One option ruled out is to replay every upstream zstd commit. This is not feasible
for several reasons:
- There are over 3500 upstream commits since the zstd version in the kernel.
- The automation to automatically generate the kernel update was only added recently,
so older commits cannot easily be imported.
- Not every upstream zstd commit builds.
- Only zstd releases are "supported", and individual commits may have bugs that were
fixed before a release.
Another option to reduce the patch size would be to first reorganize to the new
file structure, and then apply the patch. However, the current kernel zstd is formatted
with clang-format to be more "kernel-like". But, the new method imports zstd as-is,
without additional formatting, to allow for closer correlation with upstream, and
easier debugging. So the patch wouldn't be any smaller.
It also doesn't make sense to import upstream zstd commit by commit going
forward. Upstream zstd doesn't support production use cases running of the
development branch. We have a lot of post-commit fuzzing that catches many bugs,
so indiviudal commits may be buggy, but fixed before a release. So going forward,
I intend to import every (important) zstd release into the Kernel.
So, while it isn't ideal, updating in one big patch is the only patch I see forward.
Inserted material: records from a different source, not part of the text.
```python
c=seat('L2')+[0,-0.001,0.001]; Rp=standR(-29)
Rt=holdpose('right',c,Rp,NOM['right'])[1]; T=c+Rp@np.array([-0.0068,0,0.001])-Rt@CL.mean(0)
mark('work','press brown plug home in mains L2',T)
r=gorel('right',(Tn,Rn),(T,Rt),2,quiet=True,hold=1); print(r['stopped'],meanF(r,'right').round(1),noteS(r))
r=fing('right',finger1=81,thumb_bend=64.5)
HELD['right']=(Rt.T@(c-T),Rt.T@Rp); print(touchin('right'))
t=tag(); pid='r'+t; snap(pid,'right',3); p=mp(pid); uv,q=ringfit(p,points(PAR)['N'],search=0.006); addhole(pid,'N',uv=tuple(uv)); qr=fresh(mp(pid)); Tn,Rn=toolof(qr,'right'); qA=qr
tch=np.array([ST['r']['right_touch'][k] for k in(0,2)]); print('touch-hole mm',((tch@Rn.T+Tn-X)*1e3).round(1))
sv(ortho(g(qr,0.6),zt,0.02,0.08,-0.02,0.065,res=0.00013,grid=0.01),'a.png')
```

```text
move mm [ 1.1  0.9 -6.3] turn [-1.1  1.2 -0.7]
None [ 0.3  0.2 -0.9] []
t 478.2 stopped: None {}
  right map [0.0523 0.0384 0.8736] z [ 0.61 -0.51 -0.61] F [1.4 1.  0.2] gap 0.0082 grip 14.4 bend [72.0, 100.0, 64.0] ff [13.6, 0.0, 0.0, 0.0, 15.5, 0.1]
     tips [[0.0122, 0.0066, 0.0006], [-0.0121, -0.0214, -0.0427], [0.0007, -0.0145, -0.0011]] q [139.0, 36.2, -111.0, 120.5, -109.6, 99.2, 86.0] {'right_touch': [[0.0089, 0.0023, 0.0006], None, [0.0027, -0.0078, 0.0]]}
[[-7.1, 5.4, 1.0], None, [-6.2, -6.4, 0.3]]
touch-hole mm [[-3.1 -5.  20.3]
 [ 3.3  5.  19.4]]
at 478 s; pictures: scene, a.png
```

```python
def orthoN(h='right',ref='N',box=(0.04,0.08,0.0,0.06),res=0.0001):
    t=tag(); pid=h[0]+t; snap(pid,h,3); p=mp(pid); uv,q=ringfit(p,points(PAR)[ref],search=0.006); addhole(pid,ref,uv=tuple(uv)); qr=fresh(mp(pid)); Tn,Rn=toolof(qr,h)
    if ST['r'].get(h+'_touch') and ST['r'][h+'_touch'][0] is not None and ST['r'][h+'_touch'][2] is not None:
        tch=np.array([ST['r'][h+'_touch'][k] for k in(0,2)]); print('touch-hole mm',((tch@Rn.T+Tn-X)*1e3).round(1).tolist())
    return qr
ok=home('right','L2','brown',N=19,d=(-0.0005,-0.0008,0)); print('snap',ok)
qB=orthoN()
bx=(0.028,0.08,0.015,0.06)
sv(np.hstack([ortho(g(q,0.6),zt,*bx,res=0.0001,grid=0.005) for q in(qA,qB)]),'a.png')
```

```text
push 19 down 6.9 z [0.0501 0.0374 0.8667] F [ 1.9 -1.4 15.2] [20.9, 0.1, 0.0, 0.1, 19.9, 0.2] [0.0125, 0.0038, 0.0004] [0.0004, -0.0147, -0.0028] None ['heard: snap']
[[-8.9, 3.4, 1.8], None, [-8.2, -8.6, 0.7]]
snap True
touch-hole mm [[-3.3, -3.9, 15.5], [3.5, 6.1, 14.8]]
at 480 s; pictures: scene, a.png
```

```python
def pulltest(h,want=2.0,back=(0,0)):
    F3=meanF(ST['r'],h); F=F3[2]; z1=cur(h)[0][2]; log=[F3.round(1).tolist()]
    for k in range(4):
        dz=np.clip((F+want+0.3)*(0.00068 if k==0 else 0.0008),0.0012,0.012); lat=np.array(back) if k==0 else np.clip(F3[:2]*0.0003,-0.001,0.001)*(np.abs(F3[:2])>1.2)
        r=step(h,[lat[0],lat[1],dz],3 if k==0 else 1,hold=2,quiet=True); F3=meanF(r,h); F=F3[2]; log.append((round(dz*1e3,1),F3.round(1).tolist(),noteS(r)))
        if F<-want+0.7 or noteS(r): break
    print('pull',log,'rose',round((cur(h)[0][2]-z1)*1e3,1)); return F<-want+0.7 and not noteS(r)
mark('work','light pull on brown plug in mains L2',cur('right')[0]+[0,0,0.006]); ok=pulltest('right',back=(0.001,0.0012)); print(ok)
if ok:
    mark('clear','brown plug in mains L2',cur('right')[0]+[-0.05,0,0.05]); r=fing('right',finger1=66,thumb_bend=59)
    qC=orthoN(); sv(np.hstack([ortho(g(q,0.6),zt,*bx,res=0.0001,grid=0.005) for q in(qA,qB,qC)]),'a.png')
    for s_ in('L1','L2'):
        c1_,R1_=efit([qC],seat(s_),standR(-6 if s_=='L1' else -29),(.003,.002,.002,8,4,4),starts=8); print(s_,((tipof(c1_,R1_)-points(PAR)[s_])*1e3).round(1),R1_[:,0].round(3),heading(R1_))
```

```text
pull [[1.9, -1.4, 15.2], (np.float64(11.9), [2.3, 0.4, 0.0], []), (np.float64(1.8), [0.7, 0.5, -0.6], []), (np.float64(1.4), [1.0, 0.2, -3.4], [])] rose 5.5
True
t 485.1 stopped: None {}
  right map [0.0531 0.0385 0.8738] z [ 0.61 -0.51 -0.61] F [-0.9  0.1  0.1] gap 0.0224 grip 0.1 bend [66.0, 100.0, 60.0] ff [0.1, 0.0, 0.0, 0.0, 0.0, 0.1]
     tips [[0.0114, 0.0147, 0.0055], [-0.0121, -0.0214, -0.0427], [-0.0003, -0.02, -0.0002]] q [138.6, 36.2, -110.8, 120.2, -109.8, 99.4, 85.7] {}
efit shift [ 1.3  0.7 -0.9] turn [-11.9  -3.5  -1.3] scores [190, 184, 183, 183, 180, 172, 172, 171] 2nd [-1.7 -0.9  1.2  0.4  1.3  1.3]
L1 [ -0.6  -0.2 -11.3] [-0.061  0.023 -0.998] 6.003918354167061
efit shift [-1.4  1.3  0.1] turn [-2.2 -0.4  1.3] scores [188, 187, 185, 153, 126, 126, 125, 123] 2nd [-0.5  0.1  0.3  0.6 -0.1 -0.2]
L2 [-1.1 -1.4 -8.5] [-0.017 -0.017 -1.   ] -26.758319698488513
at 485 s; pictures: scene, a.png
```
Who is responsible for this code?
---------------------------------
I am. This patchset adds me as the maintainer for zstd. Previously, there was no tree
for zstd patches. Because of that, there were several patches that either got ignored,
or took a long time to merge, since it wasn't clear which tree should pick them up.
I'm officially stepping up as maintainer, and setting up my tree as the path through
which zstd patches get merged. I'll make sure that patches to the kernel zstd get
ported upstream, so they aren't erased when the next version update happens.
How is this code tested?
------------------------
I tested every caller of zstd on x86_64 (BtrFS, ZRAM, SquashFS, F2FS, Kernel,
InitRAMFS). I also tested Kernel & InitRAMFS on i386 and aarch64. I checked both
performance and correctness.
Also, thanks to many people in the community who have tested these patches locally.
If you have tested the patches, please reply with a Tested-By so I can collect them
for the PR I will send to Linus.
Lastly, this code will bake in linux-next before being merged into v5.16.
Why update to zstd-1.4.10 when zstd-1.5.0 has been released?
------------------------------------------------------------
This patchset has been outstanding since 2020, and zstd-1.4.10 was the latest
release when it was created. Since the update patch is automatically generated
from upstream, I could generate it from zstd-1.5.0. However, there were some
large stack usage regressions in zstd-1.5.0, and are only fixed in the latest
development branch. And the latest development branch contains some new code that
needs to bake in the fuzzer before I would feel comfortable releasing to the
kernel.
Once this patchset has been merged, and we've released zstd-1.5.1, we can update
the kernel to zstd-1.5.1, and exercise the update process.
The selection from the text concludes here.